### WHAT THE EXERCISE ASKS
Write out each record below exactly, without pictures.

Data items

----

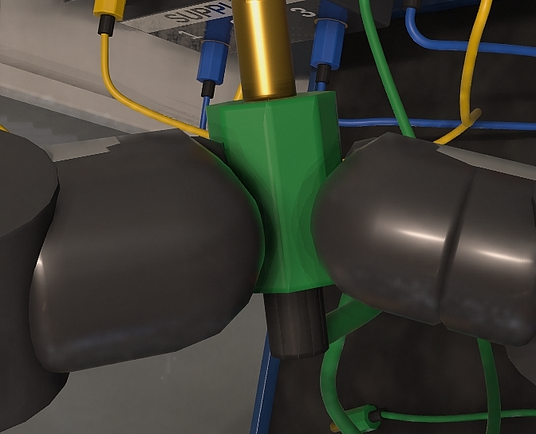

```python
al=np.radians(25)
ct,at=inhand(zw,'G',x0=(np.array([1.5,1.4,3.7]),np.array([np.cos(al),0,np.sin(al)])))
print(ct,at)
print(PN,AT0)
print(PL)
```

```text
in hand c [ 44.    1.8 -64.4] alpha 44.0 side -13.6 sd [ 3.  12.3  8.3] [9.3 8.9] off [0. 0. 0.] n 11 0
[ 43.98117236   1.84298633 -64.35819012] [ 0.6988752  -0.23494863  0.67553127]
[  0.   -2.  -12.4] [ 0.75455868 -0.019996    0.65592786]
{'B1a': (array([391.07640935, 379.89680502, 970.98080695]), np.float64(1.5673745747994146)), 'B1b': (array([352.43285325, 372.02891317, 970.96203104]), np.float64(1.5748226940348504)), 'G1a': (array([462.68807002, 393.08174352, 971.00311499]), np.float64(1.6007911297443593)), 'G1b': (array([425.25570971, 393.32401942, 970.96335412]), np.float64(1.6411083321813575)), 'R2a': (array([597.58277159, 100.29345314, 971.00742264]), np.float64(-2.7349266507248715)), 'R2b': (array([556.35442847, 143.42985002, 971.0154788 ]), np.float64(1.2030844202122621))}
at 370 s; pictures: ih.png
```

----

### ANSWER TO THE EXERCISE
```python
al=np.radians(25)
ct,at=inhand(zw,'G',x0=(np.array([1.5,1.4,3.7]),np.array([np.cos(al),0,np.sin(al)])))
print(ct,at)
print(PN,AT0)
print(PL)
```

```text
in hand c [ 44.    1.8 -64.4] alpha 44.0 side -13.6 sd [ 3.  12.3  8.3] [9.3 8.9] off [0. 0. 0.] n 11 0
[ 43.98117236   1.84298633 -64.35819012] [ 0.6988752  -0.23494863  0.67553127]
[  0.   -2.  -12.4] [ 0.75455868 -0.019996    0.65592786]
{'B1a': (array([391.07640935, 379.89680502, 970.98080695]), np.float64(1.5673745747994146)), 'B1b': (array([352.43285325, 372.02891317, 970.96203104]), np.float64(1.5748226940348504)), 'G1a': (array([462.68807002, 393.08174352, 971.00311499]), np.float64(1.6007911297443593)), 'G1b': (array([425.25570971, 393.32401942, 970.96335412]), np.float64(1.6411083321813575)), 'R2a': (array([597.58277159, 100.29345314, 971.00742264]), np.float64(-2.7349266507248715)), 'R2b': (array([556.35442847, 143.42985002, 971.0154788 ]), np.float64(1.2030844202122621))}
at 370 s; pictures: ih.png
```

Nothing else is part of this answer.